她的家人在谋划着逼宫,行不义之事,还要谋害忠义侯府的小姑娘,于姒有什么错?于姒才十八岁!

若非当初春日宴,于姒及时救了她,她就会被周皇后害死!

那时,她曾对于姒说过,他日必报此恩,虽说于妹妹并未将此事放在心上,可她却是一直记着的,在她对婚事犹豫不决时,是于妹妹尽心尽力帮她想着法子。

于妹妹是那般善良之人……

可如果她将平昌伯爵府所图谋之事告诉了于妹妹,罗家必遭大祸!

她该怎么办?

屋内的丫鬟端来了洗漱的热水,要伺候楚畅洗漱完就寝,连喊了数声“少夫人”,才将楚畅唤回了神。

楚畅喃喃地问:“是夫君回来了么?”

丫鬟道:“二公子还在书房议事,估摸着没这么快,少夫人近日总吃不下饭,眼瞧着都消瘦了呢,奴婢先伺候您睡下吧。”

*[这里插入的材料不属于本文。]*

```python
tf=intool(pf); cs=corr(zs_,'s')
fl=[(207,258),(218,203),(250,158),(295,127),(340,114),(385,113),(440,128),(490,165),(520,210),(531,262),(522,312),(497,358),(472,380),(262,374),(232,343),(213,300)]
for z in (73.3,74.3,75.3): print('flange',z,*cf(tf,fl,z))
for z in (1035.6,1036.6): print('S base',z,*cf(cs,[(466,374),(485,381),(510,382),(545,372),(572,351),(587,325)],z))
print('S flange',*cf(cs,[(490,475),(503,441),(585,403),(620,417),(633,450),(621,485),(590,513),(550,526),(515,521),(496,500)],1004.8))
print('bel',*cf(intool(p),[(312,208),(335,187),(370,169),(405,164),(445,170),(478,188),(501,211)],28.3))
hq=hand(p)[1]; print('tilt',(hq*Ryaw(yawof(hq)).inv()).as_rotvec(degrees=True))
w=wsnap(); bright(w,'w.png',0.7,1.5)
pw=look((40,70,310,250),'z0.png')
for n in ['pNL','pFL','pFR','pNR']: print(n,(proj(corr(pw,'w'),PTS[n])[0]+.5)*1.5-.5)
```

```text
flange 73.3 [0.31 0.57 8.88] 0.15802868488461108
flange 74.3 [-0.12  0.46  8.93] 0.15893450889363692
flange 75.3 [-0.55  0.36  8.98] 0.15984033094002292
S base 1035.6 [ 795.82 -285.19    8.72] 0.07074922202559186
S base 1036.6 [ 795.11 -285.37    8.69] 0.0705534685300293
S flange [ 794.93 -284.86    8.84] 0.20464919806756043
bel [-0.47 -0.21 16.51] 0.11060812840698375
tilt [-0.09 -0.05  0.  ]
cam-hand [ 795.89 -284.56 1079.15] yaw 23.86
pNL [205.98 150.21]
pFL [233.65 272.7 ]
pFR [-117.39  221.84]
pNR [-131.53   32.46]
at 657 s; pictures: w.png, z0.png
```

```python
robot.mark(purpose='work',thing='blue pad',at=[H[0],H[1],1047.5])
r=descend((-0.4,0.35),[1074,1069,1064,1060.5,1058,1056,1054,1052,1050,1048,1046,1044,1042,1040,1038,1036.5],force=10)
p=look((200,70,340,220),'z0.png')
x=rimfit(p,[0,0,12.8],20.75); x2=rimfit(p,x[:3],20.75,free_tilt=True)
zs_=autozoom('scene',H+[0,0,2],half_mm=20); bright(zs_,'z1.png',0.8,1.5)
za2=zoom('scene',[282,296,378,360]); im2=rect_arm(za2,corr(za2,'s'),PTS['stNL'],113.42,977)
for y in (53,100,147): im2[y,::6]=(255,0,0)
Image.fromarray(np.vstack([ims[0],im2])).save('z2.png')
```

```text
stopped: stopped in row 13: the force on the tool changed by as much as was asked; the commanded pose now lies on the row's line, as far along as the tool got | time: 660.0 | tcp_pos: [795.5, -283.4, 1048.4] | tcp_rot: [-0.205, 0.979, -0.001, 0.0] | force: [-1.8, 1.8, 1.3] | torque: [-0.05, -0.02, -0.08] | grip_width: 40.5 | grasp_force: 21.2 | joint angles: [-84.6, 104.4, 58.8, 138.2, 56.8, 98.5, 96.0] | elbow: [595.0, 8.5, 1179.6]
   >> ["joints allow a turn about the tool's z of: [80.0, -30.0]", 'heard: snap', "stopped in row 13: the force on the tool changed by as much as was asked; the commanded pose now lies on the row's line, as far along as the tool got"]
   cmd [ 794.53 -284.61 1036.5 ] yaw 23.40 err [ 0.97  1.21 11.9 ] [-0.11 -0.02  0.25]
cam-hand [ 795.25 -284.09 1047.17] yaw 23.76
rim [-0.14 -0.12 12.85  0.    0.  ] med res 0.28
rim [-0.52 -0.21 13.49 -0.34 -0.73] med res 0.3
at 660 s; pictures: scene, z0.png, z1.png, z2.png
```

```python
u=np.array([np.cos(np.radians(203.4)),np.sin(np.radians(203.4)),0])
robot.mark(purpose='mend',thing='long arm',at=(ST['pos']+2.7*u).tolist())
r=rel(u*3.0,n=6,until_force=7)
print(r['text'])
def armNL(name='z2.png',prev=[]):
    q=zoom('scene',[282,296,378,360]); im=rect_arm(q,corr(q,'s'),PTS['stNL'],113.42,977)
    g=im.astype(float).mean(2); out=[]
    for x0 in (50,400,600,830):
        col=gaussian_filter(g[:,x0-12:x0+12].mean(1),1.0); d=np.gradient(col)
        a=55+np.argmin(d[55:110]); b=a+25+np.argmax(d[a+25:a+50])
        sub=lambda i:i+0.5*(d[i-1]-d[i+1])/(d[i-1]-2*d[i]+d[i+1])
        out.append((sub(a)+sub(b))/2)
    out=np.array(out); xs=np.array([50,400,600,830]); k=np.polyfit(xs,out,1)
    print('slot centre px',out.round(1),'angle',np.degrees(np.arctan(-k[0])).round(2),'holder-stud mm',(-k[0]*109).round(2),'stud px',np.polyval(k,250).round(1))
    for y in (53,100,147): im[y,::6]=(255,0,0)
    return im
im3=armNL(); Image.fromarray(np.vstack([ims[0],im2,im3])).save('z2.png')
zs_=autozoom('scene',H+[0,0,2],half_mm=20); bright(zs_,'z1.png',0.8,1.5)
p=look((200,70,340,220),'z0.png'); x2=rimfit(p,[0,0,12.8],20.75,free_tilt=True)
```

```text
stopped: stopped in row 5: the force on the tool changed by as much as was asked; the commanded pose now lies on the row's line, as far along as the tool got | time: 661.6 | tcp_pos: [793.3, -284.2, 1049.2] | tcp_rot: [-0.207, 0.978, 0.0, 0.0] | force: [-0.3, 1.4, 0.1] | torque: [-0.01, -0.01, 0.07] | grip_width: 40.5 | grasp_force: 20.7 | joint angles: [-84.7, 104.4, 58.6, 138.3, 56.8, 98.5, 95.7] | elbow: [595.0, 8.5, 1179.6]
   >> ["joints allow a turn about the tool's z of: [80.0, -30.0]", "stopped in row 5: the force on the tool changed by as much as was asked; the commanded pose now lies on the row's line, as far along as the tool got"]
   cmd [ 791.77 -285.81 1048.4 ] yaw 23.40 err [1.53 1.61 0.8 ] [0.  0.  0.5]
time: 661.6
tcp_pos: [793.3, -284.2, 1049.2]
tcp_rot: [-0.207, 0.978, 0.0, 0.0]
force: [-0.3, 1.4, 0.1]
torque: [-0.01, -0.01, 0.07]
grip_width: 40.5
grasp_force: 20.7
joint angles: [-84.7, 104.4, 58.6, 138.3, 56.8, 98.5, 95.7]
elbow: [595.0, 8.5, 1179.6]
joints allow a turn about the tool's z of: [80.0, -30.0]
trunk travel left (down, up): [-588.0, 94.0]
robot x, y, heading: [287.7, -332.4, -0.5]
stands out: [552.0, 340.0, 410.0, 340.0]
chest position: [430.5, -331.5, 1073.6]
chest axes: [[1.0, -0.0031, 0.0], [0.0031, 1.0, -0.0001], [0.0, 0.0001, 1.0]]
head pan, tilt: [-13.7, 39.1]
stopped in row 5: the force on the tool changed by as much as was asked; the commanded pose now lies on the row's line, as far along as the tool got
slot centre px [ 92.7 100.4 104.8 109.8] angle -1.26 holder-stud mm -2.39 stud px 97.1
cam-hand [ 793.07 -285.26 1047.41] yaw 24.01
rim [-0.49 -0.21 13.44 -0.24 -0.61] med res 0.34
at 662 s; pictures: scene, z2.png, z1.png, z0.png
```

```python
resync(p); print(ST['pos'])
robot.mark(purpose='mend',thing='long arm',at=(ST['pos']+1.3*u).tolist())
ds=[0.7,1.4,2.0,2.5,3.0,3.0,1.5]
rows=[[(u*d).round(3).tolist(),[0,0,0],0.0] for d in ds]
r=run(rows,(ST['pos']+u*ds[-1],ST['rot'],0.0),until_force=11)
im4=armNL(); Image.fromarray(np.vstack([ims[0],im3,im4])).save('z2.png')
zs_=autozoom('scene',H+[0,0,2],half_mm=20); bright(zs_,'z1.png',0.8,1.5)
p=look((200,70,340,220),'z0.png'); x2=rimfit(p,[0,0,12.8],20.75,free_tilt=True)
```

一听议事,楚畅就跟猫被踩到尾巴似地惊恐起来,急促的呼气声和顿时黑下去的脸,都叫丫鬟愣了愣。

“少夫人?可是有哪里不适?”

“没有!没有没有。”楚畅连连摆手,说:“几时了?”

丫鬟往外看了看天色,答说:“今日下暴雨,天黑得早,看不太出来,约是快到戌时了吧。”